Thanks to an avalanche of astronomical discoveries made over the past five decades, we now know that the Bible, despite being written thousands of years ago, is correct in all its descriptions of the fundamental elements of big bang cosmology.1 Since these statements were unique to the Bible until the twentieth century and because they are so detailed and specific, they rank as one of the most dramatic examples of the Bible’s predictive power.
While big bang cosmology is powerful evidence for the God of the Bible and the Bible’s supernatural inspiration and inerrancy, one way we can continue to challenge skeptics to consider Christianity’s truth-claims is to propose a test.

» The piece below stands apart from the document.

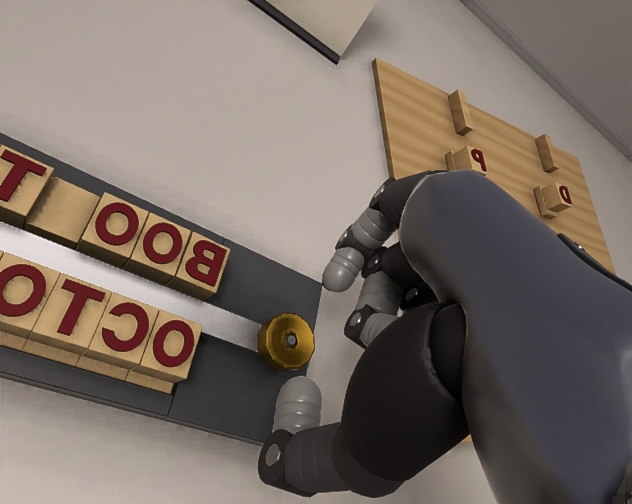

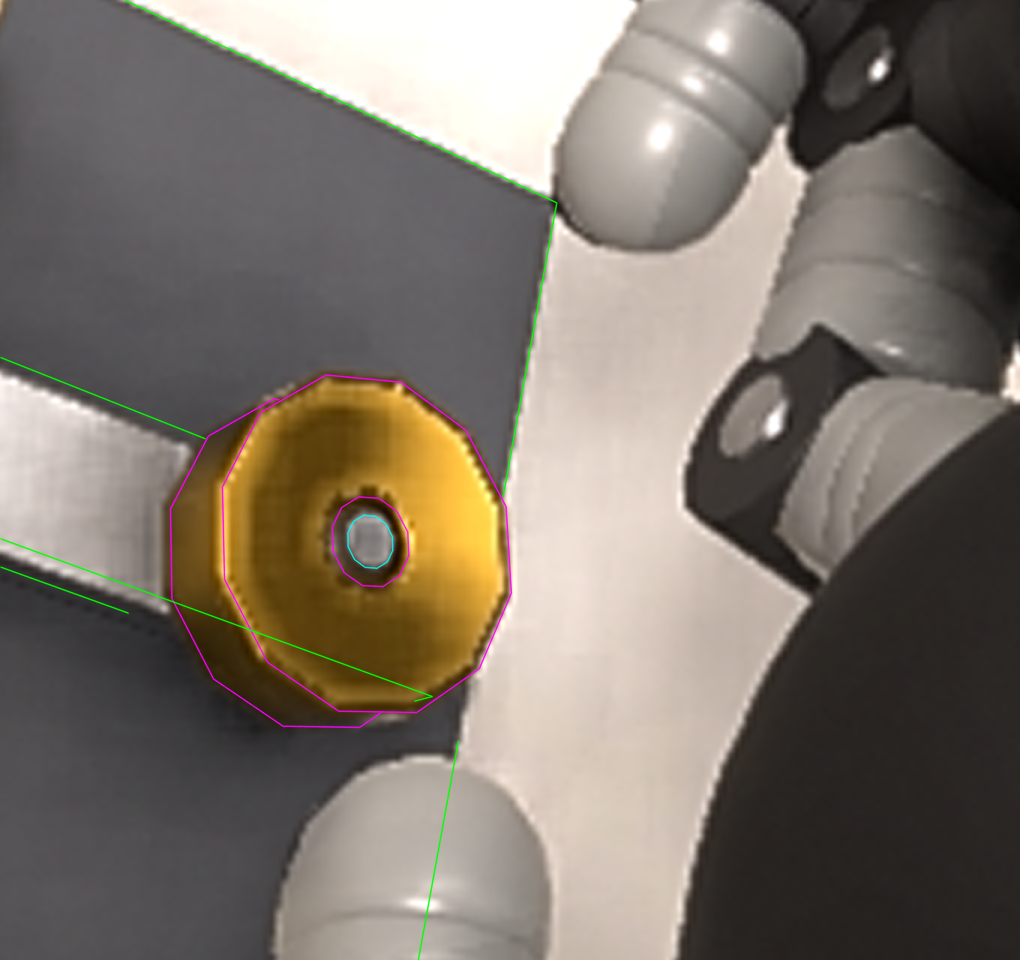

If the Bible and Christianity are true, we would expect that the more astronomers learn about the universe, the more extensive, detailed, and potent the evidence for big bang cosmology would become.

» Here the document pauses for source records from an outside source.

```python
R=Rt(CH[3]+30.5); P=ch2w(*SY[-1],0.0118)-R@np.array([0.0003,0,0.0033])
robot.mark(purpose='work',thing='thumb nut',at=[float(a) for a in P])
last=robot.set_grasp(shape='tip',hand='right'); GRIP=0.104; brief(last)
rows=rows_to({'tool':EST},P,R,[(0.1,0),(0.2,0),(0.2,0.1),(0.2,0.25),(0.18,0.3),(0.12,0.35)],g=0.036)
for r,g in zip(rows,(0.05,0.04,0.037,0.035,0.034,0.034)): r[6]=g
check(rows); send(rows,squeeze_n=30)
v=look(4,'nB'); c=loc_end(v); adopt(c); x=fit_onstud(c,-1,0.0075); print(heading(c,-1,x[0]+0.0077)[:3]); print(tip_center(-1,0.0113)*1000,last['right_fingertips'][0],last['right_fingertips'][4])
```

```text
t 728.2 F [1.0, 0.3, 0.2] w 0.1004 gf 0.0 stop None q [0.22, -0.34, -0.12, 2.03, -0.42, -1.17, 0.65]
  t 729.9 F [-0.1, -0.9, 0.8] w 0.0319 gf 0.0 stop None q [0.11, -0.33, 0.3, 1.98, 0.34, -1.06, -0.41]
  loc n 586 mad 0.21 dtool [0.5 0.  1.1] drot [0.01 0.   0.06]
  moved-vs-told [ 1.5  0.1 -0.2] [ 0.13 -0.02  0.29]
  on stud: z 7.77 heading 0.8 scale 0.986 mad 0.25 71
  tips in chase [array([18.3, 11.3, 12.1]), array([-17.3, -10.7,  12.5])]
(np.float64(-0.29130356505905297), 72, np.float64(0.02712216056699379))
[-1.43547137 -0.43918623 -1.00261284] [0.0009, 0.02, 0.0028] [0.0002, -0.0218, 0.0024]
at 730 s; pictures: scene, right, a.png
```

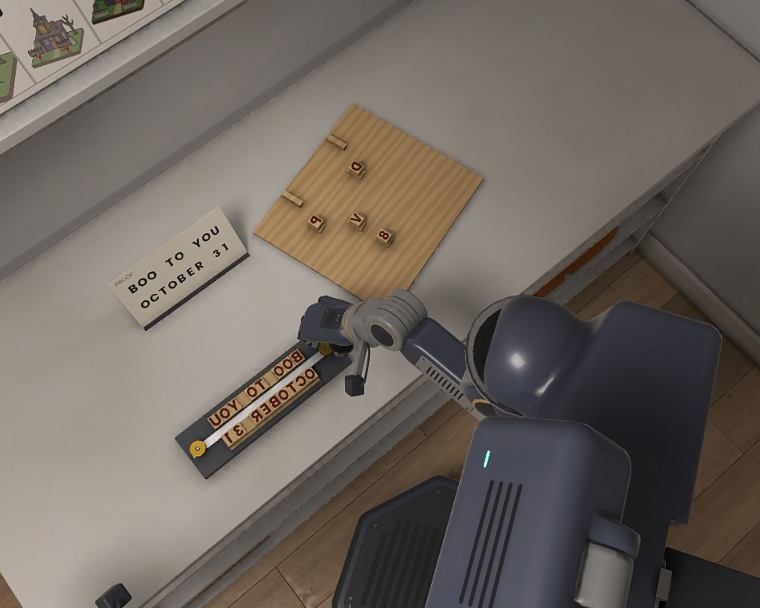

The current accumulated cosmological database now strongly supports the ΛCDM inflationary hot big bang creation model. This model states that the universe is predominantly comprised of:
- dark energy (energy embedded in the space surface of the universe that causes the cosmic surface to expand faster and faster as the universe ages); and
- exotic dark matter (matter that weakly interacts with photons) where most of that matter is cold (majority of the exotic particles move at low velocities relative to the velocity of light).

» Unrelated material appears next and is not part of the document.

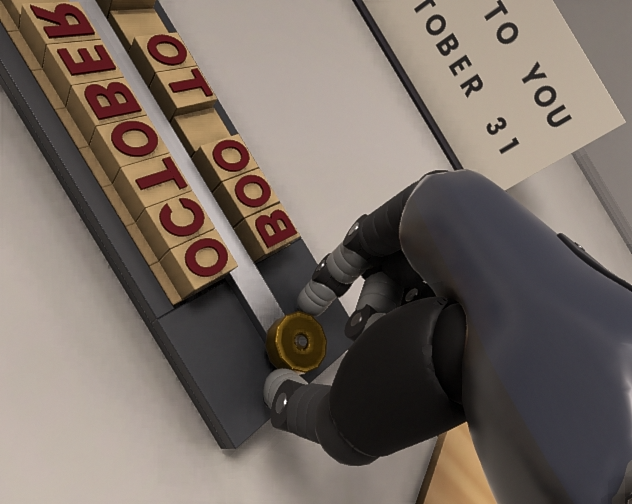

Together dark energy and exotic dark matter comprise about 96 percent of the universe. Ordinary matter (proton, neutrons, and electrons) makes up just 4 percent.
Now, a team of seven astronomers from the University of Durham and the California Institute of Technology has produced the first confirmation of a key prediction of the ΛCDM inflationary hot big bang creation model.2 They confirmed that galaxy formation in the context of ΛCDM “can reproduce the observed radio phenomenology of AGN.”3
AGN is an acronym for active galaxy nuclei (see figure 1). It refers to galaxies that possess a supermassive black hole (more massive than a hundred million times the mass of the Sun) in their central core. There, that black hole accretes so much matter that powerful radio wavelength radiation is emitted from jet-like structures outside the black hole’s event horizon (see figure 2).
Figure 1: An Active Galaxy Nucleus at Center of Elliptical Galaxy M87
A giant jet of synchrotron radiation (blue) is ejected by energy mechanisms outside the black hole’s event horizon. This image shows only the inner 6,000 light-years of M87.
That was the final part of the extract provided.